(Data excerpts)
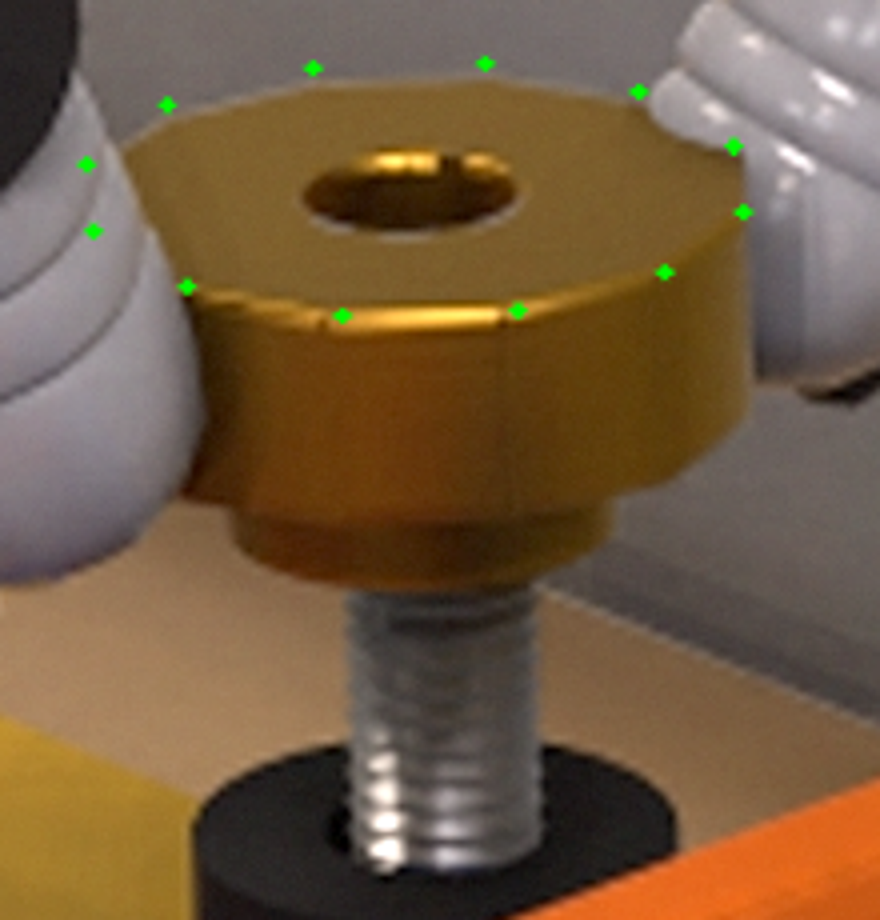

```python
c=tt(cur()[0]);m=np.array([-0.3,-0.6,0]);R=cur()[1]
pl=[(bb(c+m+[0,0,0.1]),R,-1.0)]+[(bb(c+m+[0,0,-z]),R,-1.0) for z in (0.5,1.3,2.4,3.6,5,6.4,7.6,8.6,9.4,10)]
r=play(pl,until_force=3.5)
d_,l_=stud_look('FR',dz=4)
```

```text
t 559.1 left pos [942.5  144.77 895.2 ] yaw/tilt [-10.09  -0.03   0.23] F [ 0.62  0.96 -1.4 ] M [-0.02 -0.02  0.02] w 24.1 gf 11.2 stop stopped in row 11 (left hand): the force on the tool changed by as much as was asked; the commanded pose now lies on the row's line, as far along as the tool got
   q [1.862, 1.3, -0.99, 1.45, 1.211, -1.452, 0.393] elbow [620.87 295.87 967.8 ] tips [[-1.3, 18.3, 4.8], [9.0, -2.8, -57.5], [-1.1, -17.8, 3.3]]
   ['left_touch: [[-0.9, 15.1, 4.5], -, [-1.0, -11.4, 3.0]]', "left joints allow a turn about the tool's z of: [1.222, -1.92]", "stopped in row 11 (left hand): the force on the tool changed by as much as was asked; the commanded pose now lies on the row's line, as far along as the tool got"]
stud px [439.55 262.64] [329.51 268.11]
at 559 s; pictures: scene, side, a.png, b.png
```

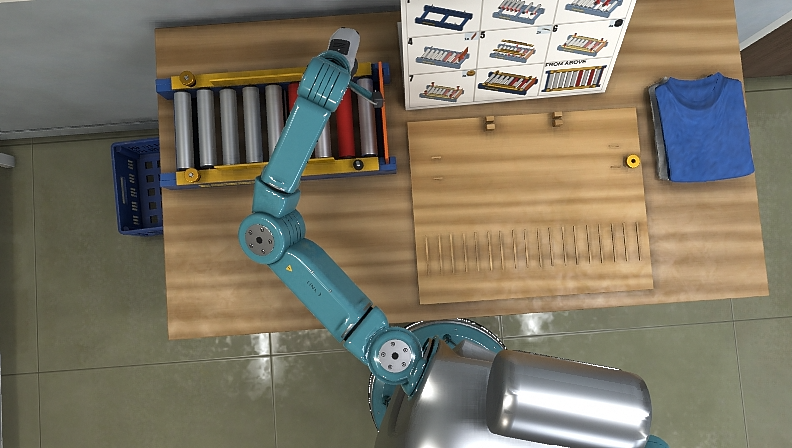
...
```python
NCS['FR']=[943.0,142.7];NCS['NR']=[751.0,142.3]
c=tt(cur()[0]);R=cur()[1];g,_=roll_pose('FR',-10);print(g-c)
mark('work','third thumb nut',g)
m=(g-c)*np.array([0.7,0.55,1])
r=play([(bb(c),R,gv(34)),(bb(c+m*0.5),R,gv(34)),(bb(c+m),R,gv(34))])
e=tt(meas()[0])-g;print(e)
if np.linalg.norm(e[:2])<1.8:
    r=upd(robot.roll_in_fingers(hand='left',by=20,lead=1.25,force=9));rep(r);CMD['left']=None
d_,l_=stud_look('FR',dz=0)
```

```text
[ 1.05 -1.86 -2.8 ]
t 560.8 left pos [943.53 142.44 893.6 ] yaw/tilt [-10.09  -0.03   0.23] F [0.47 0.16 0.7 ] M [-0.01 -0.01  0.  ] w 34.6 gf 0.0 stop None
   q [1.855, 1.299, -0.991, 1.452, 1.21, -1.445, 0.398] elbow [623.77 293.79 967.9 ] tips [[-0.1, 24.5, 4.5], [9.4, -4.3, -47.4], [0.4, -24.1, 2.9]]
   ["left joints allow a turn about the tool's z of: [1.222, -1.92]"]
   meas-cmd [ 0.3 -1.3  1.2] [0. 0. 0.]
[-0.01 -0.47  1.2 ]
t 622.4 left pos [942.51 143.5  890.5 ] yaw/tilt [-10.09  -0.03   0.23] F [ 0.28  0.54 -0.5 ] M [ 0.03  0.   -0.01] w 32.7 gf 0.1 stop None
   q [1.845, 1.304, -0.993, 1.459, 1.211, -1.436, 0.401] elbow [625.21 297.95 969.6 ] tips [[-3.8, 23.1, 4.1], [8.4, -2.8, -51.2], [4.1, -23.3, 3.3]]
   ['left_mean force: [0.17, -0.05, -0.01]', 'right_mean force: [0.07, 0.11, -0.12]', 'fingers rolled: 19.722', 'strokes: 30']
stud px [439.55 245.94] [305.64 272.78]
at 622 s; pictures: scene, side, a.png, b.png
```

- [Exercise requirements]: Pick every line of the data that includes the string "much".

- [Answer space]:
t 559.1 left pos [942.5  144.77 895.2 ] yaw/tilt [-10.09  -0.03   0.23] F [ 0.62  0.96 -1.4 ] M [-0.02 -0.02  0.02] w 24.1 gf 11.2 stop stopped in row 11 (left hand): the force on the tool changed by as much as was asked; the commanded pose now lies on the row's line, as far along as the tool got
   ['left_touch: [[-0.9, 15.1, 4.5], -, [-1.0, -11.4, 3.0]]', "left joints allow a turn about the tool's z of: [1.222, -1.92]", "stopped in row 11 (left hand): the force on the tool changed by as much as was asked; the commanded pose now lies on the row's line, as far along as the tool got"]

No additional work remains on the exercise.